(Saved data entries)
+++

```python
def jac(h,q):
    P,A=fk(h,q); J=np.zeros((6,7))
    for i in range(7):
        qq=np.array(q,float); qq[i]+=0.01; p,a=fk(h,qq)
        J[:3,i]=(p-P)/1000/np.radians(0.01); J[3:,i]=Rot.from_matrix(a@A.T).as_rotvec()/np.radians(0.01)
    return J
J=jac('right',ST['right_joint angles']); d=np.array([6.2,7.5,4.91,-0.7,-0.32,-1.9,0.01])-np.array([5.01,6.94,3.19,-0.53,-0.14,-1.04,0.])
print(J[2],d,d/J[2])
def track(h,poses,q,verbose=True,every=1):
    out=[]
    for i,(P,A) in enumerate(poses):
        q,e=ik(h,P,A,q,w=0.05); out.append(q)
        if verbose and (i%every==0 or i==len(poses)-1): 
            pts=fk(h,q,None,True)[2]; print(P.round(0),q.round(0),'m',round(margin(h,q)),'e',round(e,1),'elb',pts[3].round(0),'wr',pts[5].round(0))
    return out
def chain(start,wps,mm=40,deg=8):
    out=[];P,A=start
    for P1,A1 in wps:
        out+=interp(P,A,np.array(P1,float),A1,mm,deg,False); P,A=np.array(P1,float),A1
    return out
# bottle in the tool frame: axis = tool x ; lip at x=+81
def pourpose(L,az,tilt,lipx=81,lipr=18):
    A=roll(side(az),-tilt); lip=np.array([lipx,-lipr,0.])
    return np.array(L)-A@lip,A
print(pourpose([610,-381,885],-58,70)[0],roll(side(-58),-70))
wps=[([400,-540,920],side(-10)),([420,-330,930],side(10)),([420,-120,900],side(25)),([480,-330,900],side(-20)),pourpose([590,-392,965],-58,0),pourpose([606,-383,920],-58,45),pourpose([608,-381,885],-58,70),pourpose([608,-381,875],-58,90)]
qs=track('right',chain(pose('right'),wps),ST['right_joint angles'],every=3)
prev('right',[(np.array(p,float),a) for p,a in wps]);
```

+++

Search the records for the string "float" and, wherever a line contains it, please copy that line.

        qq=np.array(q,float); qq[i]+=0.01; p,a=fk(h,qq)
        out+=interp(P,A,np.array(P1,float),A1,mm,deg,False); P,A=np.array(P1,float),A1
prev('right',[(np.array(p,float),a) for p,a in wps]);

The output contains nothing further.